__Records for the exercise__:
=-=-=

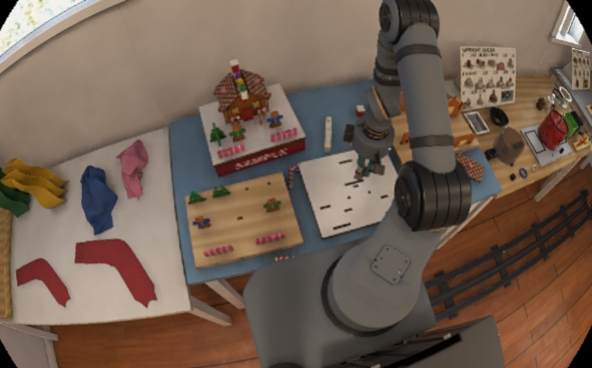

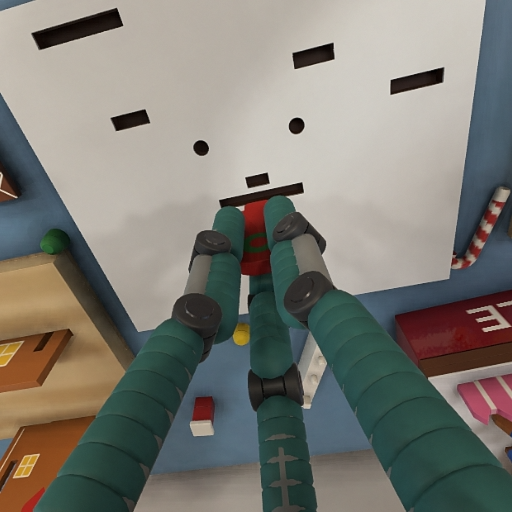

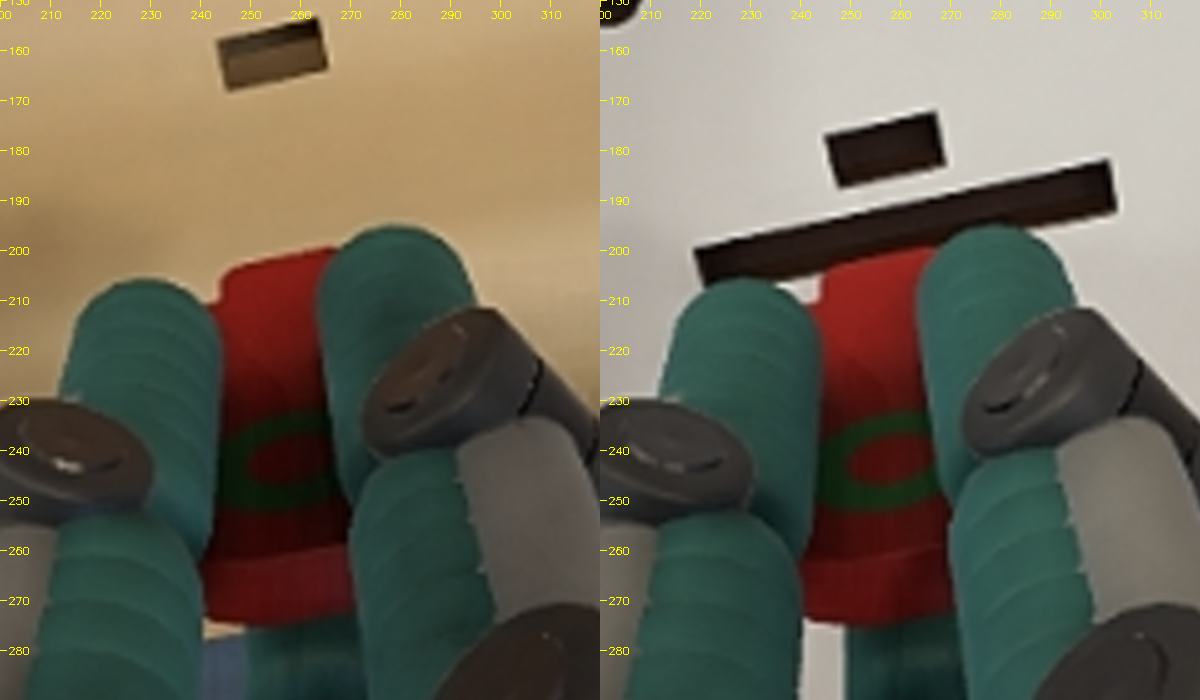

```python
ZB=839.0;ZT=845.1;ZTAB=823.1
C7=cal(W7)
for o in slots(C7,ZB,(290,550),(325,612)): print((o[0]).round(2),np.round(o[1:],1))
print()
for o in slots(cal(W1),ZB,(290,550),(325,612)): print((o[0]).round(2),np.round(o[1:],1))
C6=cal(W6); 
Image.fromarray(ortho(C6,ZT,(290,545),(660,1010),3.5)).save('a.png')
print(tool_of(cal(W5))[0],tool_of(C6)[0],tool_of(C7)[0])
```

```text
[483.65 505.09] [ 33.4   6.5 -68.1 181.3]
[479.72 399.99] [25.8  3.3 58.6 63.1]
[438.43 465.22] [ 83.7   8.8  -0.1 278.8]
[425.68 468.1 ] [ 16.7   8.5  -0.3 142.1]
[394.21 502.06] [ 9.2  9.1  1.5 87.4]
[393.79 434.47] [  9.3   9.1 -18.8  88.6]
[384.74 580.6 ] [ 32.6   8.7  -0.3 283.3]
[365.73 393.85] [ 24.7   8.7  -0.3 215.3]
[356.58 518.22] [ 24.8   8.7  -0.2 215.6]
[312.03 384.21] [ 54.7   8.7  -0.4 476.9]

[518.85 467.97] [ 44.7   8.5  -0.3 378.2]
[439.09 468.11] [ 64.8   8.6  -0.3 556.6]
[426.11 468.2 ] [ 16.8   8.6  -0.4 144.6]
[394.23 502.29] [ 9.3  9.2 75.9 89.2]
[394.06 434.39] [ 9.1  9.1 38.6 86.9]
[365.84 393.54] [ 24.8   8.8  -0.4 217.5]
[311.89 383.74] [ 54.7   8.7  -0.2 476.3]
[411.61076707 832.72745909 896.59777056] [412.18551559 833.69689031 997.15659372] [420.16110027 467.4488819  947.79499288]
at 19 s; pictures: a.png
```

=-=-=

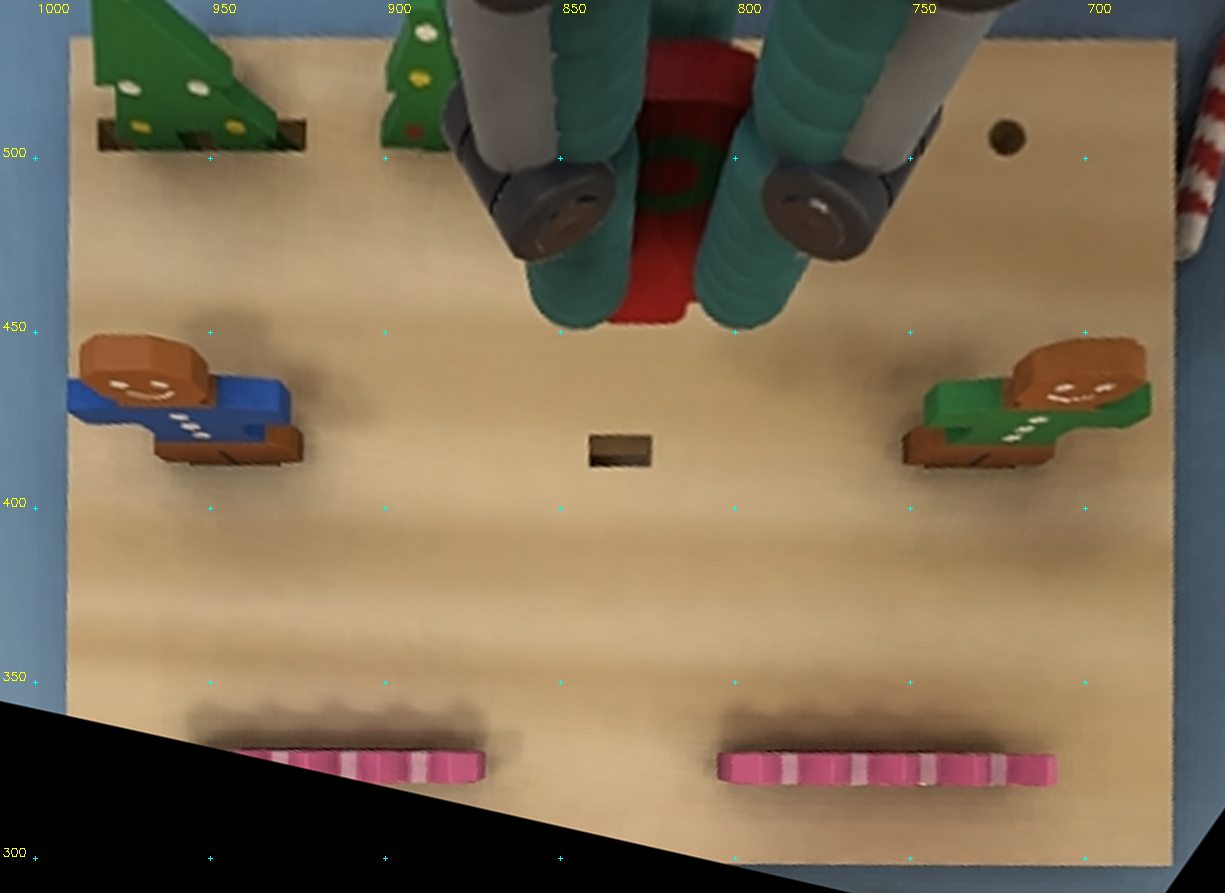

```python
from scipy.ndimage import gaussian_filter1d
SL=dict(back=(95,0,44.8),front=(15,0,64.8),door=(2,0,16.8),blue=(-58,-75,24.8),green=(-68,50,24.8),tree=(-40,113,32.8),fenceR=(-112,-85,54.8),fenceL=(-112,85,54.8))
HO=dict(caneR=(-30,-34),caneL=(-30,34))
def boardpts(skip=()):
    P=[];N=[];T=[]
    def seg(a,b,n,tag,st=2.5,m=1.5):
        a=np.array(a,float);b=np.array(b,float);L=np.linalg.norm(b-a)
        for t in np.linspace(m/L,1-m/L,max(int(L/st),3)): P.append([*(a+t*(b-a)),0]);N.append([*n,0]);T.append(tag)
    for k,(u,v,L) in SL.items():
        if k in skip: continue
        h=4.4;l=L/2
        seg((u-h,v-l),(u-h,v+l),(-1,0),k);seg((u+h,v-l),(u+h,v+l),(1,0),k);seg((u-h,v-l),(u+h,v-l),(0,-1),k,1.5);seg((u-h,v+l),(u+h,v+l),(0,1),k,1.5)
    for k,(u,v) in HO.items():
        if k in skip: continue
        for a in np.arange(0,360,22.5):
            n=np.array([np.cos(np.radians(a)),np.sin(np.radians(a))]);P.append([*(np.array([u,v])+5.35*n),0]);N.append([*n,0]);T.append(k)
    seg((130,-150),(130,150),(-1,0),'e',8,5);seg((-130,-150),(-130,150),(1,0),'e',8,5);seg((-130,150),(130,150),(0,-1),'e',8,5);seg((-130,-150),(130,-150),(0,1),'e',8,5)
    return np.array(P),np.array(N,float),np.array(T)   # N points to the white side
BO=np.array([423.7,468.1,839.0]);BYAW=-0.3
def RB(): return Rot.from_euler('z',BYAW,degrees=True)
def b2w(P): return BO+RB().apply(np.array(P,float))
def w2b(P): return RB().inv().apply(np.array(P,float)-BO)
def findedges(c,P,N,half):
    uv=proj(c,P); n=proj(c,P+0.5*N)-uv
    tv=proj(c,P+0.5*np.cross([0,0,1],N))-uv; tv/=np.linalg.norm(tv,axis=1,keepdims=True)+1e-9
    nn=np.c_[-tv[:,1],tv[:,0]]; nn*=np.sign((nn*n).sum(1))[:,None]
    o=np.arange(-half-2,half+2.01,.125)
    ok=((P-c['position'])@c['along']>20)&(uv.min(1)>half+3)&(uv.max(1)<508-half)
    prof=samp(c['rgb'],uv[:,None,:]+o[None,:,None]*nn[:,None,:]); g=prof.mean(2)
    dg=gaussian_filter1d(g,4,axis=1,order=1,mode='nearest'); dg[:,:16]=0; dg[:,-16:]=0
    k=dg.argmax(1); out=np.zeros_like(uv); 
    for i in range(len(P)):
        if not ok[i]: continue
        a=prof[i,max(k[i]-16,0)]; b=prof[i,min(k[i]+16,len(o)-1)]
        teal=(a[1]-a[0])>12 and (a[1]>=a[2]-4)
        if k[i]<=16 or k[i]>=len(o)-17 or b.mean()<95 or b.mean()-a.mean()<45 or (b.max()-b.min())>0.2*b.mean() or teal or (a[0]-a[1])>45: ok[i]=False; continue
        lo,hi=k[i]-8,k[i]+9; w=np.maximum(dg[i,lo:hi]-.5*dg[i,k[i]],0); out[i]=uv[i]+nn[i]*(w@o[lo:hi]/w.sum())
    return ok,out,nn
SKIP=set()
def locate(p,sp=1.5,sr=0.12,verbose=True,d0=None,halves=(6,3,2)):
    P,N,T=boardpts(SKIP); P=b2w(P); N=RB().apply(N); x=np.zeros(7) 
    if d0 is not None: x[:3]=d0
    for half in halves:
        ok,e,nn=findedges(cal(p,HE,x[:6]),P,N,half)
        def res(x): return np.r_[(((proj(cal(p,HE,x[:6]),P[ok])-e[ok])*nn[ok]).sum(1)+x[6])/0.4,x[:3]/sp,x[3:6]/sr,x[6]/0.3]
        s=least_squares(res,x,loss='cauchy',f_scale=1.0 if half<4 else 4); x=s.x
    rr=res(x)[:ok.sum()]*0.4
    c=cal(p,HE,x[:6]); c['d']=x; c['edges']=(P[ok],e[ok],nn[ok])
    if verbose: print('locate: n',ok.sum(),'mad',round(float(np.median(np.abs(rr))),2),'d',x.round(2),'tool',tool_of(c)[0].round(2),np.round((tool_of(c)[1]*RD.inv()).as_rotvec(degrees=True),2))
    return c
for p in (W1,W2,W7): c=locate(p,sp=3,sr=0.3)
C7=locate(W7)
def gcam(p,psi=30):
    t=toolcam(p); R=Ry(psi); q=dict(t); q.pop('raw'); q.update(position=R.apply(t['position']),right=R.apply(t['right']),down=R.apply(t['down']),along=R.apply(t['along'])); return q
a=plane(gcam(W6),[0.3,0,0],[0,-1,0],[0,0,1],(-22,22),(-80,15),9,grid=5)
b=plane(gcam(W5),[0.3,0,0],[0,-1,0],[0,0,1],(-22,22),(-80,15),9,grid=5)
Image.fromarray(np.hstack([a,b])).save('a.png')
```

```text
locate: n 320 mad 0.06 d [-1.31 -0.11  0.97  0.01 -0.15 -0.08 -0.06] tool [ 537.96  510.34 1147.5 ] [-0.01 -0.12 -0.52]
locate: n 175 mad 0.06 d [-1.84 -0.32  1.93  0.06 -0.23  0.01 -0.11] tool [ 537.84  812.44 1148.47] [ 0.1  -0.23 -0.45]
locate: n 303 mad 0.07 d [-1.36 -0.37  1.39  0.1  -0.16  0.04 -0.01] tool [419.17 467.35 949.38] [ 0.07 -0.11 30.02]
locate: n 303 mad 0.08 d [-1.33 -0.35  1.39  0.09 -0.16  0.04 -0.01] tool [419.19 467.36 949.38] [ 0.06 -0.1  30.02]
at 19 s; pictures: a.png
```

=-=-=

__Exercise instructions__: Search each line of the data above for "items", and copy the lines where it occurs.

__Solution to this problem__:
    for k,(u,v,L) in SL.items():
    for k,(u,v) in HO.items():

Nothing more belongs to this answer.